Bahwa sampai di RSUD I.A.MOEIS SAMARINDA,

 

PERTANYAAN KRITIS DAN TUNTUTAN

Bagi kami upaya-upaya ini mendekati suatu Tindakan yang dapat dikategorikan sebagai operasi hitam apparatus keamanan dan intelejen dengan cara menunggangi dan memanfaatkan pemeriksaan Kesehatan melalui swab test covid-19 untuk merampas data-data pribadi maupun kelompok secara melanggar hukum terhadap para aktivis pejuang ham dan lingkungan hidup.

Membuat kami bertanya, apakah memang ada Kerjasama kementerian Kesehatan/Satgas Covid-19 dengan Intelejen/reskrim/polisi untuk melakukan pelecehan terhadap hak-hak warga negara dan rakyat sipil seperti yang terjadi saat ini, pada rabu 29-30 Juli 2020 ?

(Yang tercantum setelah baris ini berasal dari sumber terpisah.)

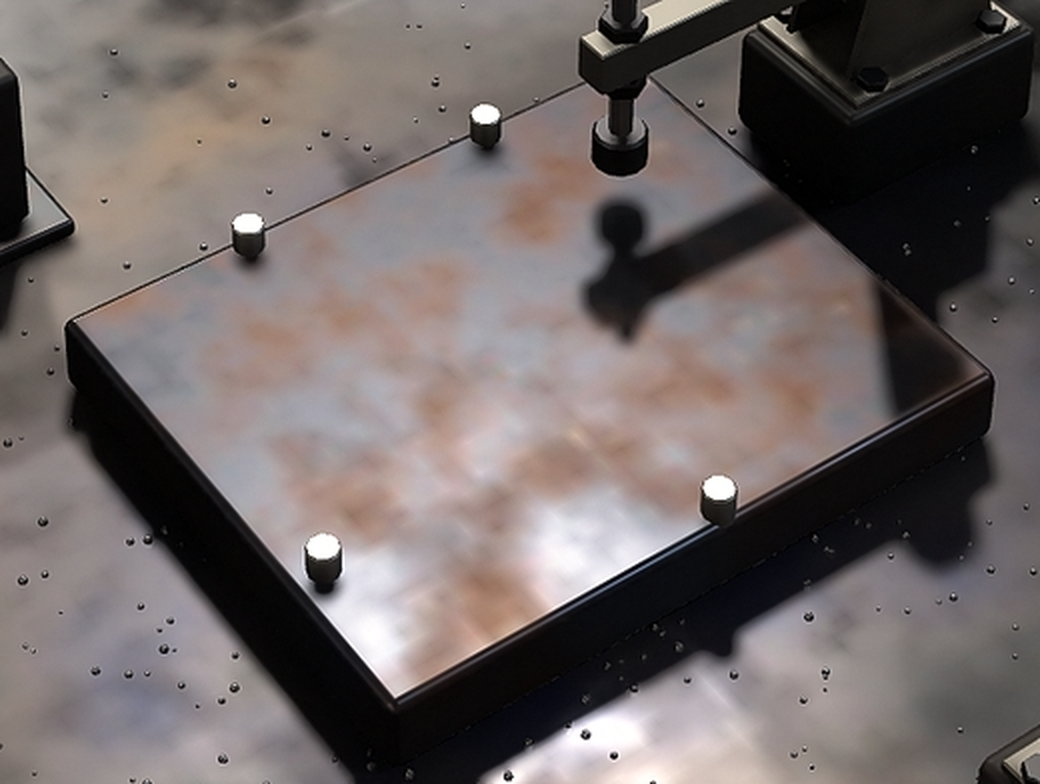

Perampasan data pribadi dan kelompok melalui operasi hitam intelejen dengan modus pemeriksaan swab test covid-19 ini patut disimpulkan sebagai cara kotor persekongkolan antara pemerintah dan aparat keamanan mulai dari intelejen/reskrim/polisi yang dengan berbagai cara menggunakan manipulasi penyamaran melalui satgas covid-19 adalah sebuah taktik yang bermuara untuk melemahkan, membuyarkan konsentrasi konsolidasi gerakan sipil dan mahasiswa sekjaligus untuk membungkam gerakan pro demokrasi yang sedang menguat saat ini untuk menghadang omnibus law cipta kerja yang menyesengsarakan rakyat dan melipatgandakan kerusakan lingkungan hidup, pembungkaman terhada penolakan terhadap uu pertambangan minerba hingga gangguan atas penegakan demokrasi indonesia yang saat ini dijerat oleh oligarki politik.

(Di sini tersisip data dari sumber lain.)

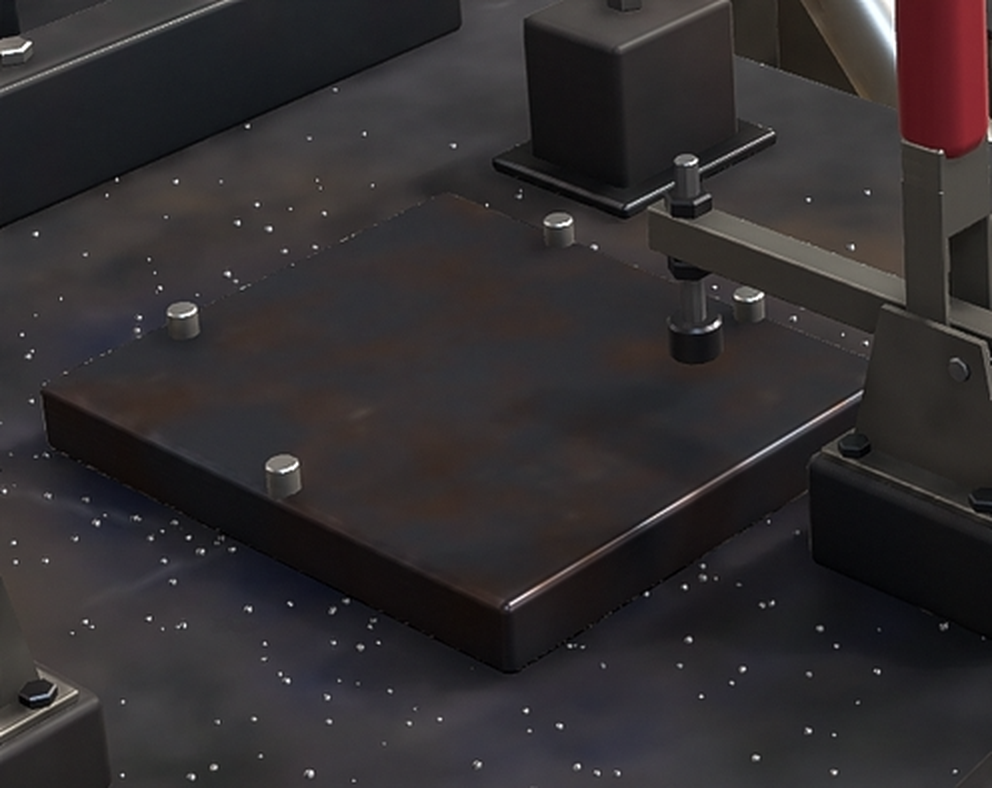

Rilis ini kami tujukan bukan hanya kepada kawan jurnalis dan institusi media, namun lebih luas lagi kami tujukan juga untuk perwakilan badan Kesehatan dunia (WHO) di Indonesia yang berkantor di Jakarta, untuk menjadikan ini perhatian atas skandal memalukan ini yang dilakukan oleh seluruh jejaring operasi intelejen yang memata-matai warga negara-nya sendiri di Indonesia hingga memanfaatkan pandemic covid-19 untuk ditunggangi menggunakan operasi hitam yang menyalahgunakan kewenangan dan melanggar hukum dan hak asasi manusia.

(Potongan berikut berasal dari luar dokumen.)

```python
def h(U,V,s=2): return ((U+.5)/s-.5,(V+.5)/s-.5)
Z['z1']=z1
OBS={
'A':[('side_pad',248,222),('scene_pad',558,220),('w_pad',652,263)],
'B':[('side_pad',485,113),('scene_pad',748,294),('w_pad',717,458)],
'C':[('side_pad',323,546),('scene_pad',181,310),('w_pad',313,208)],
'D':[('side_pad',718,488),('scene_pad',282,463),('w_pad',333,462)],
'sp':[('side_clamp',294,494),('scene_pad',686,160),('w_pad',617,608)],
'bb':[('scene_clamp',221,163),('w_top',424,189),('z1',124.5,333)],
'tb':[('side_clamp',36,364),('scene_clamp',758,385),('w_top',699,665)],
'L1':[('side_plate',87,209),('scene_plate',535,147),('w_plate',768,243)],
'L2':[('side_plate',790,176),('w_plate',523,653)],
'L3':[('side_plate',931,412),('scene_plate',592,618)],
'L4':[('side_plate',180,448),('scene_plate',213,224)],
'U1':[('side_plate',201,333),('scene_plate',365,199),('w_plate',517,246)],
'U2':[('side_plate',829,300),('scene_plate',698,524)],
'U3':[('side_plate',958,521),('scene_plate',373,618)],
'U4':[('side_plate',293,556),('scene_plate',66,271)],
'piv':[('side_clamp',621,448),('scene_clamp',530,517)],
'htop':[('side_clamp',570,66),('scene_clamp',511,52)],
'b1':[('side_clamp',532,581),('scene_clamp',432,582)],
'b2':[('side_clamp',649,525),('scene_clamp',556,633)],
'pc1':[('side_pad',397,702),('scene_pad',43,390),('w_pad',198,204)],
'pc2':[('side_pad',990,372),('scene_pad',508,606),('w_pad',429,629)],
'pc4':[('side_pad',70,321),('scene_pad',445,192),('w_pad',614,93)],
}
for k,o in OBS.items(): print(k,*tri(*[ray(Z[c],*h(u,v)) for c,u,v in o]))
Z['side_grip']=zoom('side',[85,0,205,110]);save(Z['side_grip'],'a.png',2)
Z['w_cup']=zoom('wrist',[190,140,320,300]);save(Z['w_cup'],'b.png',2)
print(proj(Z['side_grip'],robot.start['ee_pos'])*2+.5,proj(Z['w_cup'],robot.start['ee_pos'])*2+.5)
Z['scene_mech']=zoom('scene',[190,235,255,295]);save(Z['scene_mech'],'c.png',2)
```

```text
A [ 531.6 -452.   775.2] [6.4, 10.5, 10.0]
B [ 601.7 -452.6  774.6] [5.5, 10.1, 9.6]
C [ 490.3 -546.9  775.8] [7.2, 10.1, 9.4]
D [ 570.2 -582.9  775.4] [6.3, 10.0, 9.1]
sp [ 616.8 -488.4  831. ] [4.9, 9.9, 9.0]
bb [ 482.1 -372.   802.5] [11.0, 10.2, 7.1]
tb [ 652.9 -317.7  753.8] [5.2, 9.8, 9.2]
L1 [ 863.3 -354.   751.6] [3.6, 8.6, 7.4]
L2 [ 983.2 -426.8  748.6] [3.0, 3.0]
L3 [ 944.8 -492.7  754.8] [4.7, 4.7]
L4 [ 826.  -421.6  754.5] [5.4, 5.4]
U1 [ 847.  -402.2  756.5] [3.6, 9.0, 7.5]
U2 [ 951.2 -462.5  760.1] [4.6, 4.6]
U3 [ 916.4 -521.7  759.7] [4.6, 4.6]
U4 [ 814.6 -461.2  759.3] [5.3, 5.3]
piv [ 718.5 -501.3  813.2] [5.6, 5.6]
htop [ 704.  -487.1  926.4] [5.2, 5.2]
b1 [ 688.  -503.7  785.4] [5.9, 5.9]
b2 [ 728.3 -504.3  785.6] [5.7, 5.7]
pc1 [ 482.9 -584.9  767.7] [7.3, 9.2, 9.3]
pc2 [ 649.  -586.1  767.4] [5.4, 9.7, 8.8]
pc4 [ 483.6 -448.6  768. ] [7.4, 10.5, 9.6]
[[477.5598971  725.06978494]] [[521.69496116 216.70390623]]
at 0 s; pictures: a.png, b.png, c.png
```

Melalui rilis ini juga kami mendesak Ikatan Dokter Indonesia (IDI), Ikatan Rumah Sakit Rujukan untuk covid-19, ikatan perawat, Gubernur Kalimantan Timur dan Walikota Samarinda untuk segera melakukan investigasi atas dugaan penyalahgunaan wewenang oleh para pengurus negara mulai level terkecil RT, Kecamatan, hingga level Kota dan provinsi, termasuk pada oknum-oknum yang terlibat dalam dinas Kesehatan, badan penanggunalangan bencana daerah termasuk satgas covid-19 abal-abal yang kami duga telah dimanfaatkan oleh operasi hitam kepolisian dan intelejen.

Mendesak tanggungjawab kapolda kaltim dan kapolres samarinda untuk membuka kepada publik keterlibatan anggota dan satuan intelejen yang telah memanipulasi dan membuat operasi hitam mengunakan swab test covid-19 sebagai pintu dan alat operasi intelejen dalam memata-matai, mengkriminalisasi, melecehkan hak-hak warga negara, membungkam, merampas data pribadi dan kelompok para pejuang HAM dan Lingkuingan Hidup, rilis ini akan kami sampaikan juga pada Kapolri, Propam dan Provost untuk melakukan Langkah investigasi internal kepolisian dan kami tembuskan pula pada Komnasham dan Ombudsman Republik Indonesia untuk memastikan operasi ini mendapatkan perhatian dan pemeriksaan secara sungguh-sungguh, termasuk ditembuskan pada Presiden republic Indonesia, Ir Joko Widodo untuk bertanggungjawab atas pelecehan serius terhadap hak warga negaranya yang dijamin perlindungannya oleh Konstitusi Indonesia.

Rilis ini adalah peringatan tanda bahaya bagi demokrasi Indonesia yang menghadapi titik nadir karena secara keji dan memalukan, bagi seluruh warga negara Indonesia dimanapun berada, jangan pernah mau untuk dipaksa dan dilecehkan hak-hak warga negaranya karena dalam kasus ini diduga keras, upaya yang dimulai dengan tidak transparan, abal-abal dan menggunakan paksaan dalam pengambilan swab test hanyalah kedok untuk operasi gelap diluar hukum atau operasi kejahatan bagi warga negaranya sendiri.